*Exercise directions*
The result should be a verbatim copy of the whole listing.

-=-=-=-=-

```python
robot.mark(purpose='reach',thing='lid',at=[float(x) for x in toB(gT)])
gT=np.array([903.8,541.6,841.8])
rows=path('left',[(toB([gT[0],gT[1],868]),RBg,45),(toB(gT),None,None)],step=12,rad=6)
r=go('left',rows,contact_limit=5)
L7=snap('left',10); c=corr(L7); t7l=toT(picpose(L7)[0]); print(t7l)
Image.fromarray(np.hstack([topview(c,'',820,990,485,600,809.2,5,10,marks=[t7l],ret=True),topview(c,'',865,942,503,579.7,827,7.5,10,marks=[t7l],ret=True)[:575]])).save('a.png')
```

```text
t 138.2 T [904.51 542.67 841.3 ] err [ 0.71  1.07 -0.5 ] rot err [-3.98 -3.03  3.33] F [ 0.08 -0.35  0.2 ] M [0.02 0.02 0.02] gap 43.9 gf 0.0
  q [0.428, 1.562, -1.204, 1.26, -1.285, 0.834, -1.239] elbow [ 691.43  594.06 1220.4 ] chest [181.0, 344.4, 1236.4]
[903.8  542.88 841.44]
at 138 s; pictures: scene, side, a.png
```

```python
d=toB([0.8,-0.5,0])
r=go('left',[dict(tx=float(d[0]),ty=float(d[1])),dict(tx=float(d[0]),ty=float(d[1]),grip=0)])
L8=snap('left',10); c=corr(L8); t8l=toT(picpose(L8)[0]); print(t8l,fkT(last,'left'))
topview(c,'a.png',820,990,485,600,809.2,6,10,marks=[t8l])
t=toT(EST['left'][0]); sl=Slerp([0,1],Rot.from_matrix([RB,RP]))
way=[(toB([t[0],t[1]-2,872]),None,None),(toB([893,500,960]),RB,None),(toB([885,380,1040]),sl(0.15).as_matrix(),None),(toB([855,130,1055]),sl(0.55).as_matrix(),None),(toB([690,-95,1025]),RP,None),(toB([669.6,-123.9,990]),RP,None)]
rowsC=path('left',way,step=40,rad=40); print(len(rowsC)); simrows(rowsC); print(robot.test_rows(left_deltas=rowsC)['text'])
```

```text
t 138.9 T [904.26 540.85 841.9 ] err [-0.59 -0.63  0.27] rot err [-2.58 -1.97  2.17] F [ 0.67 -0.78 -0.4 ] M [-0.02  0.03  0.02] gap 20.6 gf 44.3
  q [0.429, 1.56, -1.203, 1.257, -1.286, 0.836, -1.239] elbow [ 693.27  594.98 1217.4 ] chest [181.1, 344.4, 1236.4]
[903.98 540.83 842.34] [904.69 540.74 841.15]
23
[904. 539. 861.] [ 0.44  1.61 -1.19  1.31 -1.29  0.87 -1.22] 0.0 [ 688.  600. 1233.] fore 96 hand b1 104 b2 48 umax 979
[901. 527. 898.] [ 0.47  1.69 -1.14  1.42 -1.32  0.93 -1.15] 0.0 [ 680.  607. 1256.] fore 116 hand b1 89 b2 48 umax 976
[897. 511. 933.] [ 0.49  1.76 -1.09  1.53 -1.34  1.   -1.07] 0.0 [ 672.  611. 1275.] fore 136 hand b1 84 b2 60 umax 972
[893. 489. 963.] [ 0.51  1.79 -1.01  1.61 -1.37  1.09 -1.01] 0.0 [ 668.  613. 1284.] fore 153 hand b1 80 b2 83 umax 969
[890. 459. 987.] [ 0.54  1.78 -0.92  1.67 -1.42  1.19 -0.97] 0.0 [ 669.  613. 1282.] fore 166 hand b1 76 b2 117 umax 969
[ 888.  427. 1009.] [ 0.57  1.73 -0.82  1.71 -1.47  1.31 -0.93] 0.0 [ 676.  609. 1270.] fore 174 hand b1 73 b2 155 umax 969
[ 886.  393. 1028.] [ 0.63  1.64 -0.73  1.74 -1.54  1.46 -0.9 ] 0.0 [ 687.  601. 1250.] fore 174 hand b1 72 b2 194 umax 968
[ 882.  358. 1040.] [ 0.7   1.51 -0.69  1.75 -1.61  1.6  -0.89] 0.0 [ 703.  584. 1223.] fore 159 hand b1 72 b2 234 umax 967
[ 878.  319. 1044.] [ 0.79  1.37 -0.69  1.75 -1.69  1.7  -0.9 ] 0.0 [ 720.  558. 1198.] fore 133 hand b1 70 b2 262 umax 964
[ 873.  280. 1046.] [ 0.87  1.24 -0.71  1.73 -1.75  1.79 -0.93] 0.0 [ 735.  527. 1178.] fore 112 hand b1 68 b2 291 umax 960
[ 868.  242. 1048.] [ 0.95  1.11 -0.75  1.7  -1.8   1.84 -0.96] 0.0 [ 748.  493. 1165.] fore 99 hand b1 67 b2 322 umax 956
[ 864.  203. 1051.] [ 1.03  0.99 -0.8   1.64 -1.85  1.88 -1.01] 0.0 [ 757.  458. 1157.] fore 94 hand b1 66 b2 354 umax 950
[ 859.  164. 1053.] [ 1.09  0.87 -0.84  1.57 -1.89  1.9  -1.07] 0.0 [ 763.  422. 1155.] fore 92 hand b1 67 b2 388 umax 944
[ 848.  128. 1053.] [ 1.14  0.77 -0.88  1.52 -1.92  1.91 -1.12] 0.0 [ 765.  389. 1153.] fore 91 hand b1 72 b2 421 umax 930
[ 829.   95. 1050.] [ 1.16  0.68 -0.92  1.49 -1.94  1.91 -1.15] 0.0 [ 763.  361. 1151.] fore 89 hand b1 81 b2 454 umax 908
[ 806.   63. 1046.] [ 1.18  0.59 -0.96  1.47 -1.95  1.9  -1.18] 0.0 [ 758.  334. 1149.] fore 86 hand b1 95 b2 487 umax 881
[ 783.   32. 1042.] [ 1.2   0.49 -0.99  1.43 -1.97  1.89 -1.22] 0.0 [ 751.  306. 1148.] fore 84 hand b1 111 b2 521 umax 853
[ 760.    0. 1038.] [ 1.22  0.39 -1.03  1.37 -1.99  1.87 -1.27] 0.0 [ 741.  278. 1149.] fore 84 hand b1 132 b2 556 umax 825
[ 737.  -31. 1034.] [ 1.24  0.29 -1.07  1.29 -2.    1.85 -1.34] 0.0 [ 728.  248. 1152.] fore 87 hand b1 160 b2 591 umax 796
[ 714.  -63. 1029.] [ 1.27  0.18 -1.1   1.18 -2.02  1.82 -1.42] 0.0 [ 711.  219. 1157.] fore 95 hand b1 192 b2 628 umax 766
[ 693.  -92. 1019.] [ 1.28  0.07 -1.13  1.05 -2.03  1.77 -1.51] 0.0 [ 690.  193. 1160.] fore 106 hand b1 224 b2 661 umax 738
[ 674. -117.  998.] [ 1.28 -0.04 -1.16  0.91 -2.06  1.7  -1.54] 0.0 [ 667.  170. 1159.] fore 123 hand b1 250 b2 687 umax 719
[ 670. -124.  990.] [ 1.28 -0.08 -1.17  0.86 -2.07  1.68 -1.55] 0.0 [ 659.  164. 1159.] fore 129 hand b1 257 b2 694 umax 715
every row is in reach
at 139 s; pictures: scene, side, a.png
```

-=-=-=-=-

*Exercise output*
```python
robot.mark(purpose='reach',thing='lid',at=[float(x) for x in toB(gT)])
gT=np.array([903.8,541.6,841.8])
rows=path('left',[(toB([gT[0],gT[1],868]),RBg,45),(toB(gT),None,None)],step=12,rad=6)
r=go('left',rows,contact_limit=5)
L7=snap('left',10); c=corr(L7); t7l=toT(picpose(L7)[0]); print(t7l)
Image.fromarray(np.hstack([topview(c,'',820,990,485,600,809.2,5,10,marks=[t7l],ret=True),topview(c,'',865,942,503,579.7,827,7.5,10,marks=[t7l],ret=True)[:575]])).save('a.png')
```

```text
t 138.2 T [904.51 542.67 841.3 ] err [ 0.71  1.07 -0.5 ] rot err [-3.98 -3.03  3.33] F [ 0.08 -0.35  0.2 ] M [0.02 0.02 0.02] gap 43.9 gf 0.0
  q [0.428, 1.562, -1.204, 1.26, -1.285, 0.834, -1.239] elbow [ 691.43  594.06 1220.4 ] chest [181.0, 344.4, 1236.4]
[903.8  542.88 841.44]
at 138 s; pictures: scene, side, a.png
```

```python
d=toB([0.8,-0.5,0])
r=go('left',[dict(tx=float(d[0]),ty=float(d[1])),dict(tx=float(d[0]),ty=float(d[1]),grip=0)])
L8=snap('left',10); c=corr(L8); t8l=toT(picpose(L8)[0]); print(t8l,fkT(last,'left'))
topview(c,'a.png',820,990,485,600,809.2,6,10,marks=[t8l])
t=toT(EST['left'][0]); sl=Slerp([0,1],Rot.from_matrix([RB,RP]))
way=[(toB([t[0],t[1]-2,872]),None,None),(toB([893,500,960]),RB,None),(toB([885,380,1040]),sl(0.15).as_matrix(),None),(toB([855,130,1055]),sl(0.55).as_matrix(),None),(toB([690,-95,1025]),RP,None),(toB([669.6,-123.9,990]),RP,None)]
rowsC=path('left',way,step=40,rad=40); print(len(rowsC)); simrows(rowsC); print(robot.test_rows(left_deltas=rowsC)['text'])
```

```text
t 138.9 T [904.26 540.85 841.9 ] err [-0.59 -0.63  0.27] rot err [-2.58 -1.97  2.17] F [ 0.67 -0.78 -0.4 ] M [-0.02  0.03  0.02] gap 20.6 gf 44.3
  q [0.429, 1.56, -1.203, 1.257, -1.286, 0.836, -1.239] elbow [ 693.27  594.98 1217.4 ] chest [181.1, 344.4, 1236.4]
[903.98 540.83 842.34] [904.69 540.74 841.15]
23
[904. 539. 861.] [ 0.44  1.61 -1.19  1.31 -1.29  0.87 -1.22] 0.0 [ 688.  600. 1233.] fore 96 hand b1 104 b2 48 umax 979
[901. 527. 898.] [ 0.47  1.69 -1.14  1.42 -1.32  0.93 -1.15] 0.0 [ 680.  607. 1256.] fore 116 hand b1 89 b2 48 umax 976
[897. 511. 933.] [ 0.49  1.76 -1.09  1.53 -1.34  1.   -1.07] 0.0 [ 672.  611. 1275.] fore 136 hand b1 84 b2 60 umax 972
[893. 489. 963.] [ 0.51  1.79 -1.01  1.61 -1.37  1.09 -1.01] 0.0 [ 668.  613. 1284.] fore 153 hand b1 80 b2 83 umax 969
[890. 459. 987.] [ 0.54  1.78 -0.92  1.67 -1.42  1.19 -0.97] 0.0 [ 669.  613. 1282.] fore 166 hand b1 76 b2 117 umax 969
[ 888.  427. 1009.] [ 0.57  1.73 -0.82  1.71 -1.47  1.31 -0.93] 0.0 [ 676.  609. 1270.] fore 174 hand b1 73 b2 155 umax 969
[ 886.  393. 1028.] [ 0.63  1.64 -0.73  1.74 -1.54  1.46 -0.9 ] 0.0 [ 687.  601. 1250.] fore 174 hand b1 72 b2 194 umax 968
[ 882.  358. 1040.] [ 0.7   1.51 -0.69  1.75 -1.61  1.6  -0.89] 0.0 [ 703.  584. 1223.] fore 159 hand b1 72 b2 234 umax 967
[ 878.  319. 1044.] [ 0.79  1.37 -0.69  1.75 -1.69  1.7  -0.9 ] 0.0 [ 720.  558. 1198.] fore 133 hand b1 70 b2 262 umax 964
[ 873.  280. 1046.] [ 0.87  1.24 -0.71  1.73 -1.75  1.79 -0.93] 0.0 [ 735.  527. 1178.] fore 112 hand b1 68 b2 291 umax 960
[ 868.  242. 1048.] [ 0.95  1.11 -0.75  1.7  -1.8   1.84 -0.96] 0.0 [ 748.  493. 1165.] fore 99 hand b1 67 b2 322 umax 956
[ 864.  203. 1051.] [ 1.03  0.99 -0.8   1.64 -1.85  1.88 -1.01] 0.0 [ 757.  458. 1157.] fore 94 hand b1 66 b2 354 umax 950
[ 859.  164. 1053.] [ 1.09  0.87 -0.84  1.57 -1.89  1.9  -1.07] 0.0 [ 763.  422. 1155.] fore 92 hand b1 67 b2 388 umax 944
[ 848.  128. 1053.] [ 1.14  0.77 -0.88  1.52 -1.92  1.91 -1.12] 0.0 [ 765.  389. 1153.] fore 91 hand b1 72 b2 421 umax 930
[ 829.   95. 1050.] [ 1.16  0.68 -0.92  1.49 -1.94  1.91 -1.15] 0.0 [ 763.  361. 1151.] fore 89 hand b1 81 b2 454 umax 908
[ 806.   63. 1046.] [ 1.18  0.59 -0.96  1.47 -1.95  1.9  -1.18] 0.0 [ 758.  334. 1149.] fore 86 hand b1 95 b2 487 umax 881
[ 783.   32. 1042.] [ 1.2   0.49 -0.99  1.43 -1.97  1.89 -1.22] 0.0 [ 751.  306. 1148.] fore 84 hand b1 111 b2 521 umax 853
[ 760.    0. 1038.] [ 1.22  0.39 -1.03  1.37 -1.99  1.87 -1.27] 0.0 [ 741.  278. 1149.] fore 84 hand b1 132 b2 556 umax 825
[ 737.  -31. 1034.] [ 1.24  0.29 -1.07  1.29 -2.    1.85 -1.34] 0.0 [ 728.  248. 1152.] fore 87 hand b1 160 b2 591 umax 796
[ 714.  -63. 1029.] [ 1.27  0.18 -1.1   1.18 -2.02  1.82 -1.42] 0.0 [ 711.  219. 1157.] fore 95 hand b1 192 b2 628 umax 766
[ 693.  -92. 1019.] [ 1.28  0.07 -1.13  1.05 -2.03  1.77 -1.51] 0.0 [ 690.  193. 1160.] fore 106 hand b1 224 b2 661 umax 738
[ 674. -117.  998.] [ 1.28 -0.04 -1.16  0.91 -2.06  1.7  -1.54] 0.0 [ 667.  170. 1159.] fore 123 hand b1 250 b2 687 umax 719
[ 670. -124.  990.] [ 1.28 -0.08 -1.17  0.86 -2.07  1.68 -1.55] 0.0 [ 659.  164. 1159.] fore 129 hand b1 257 b2 694 umax 715
every row is in reach
at 139 s; pictures: scene, side, a.png
```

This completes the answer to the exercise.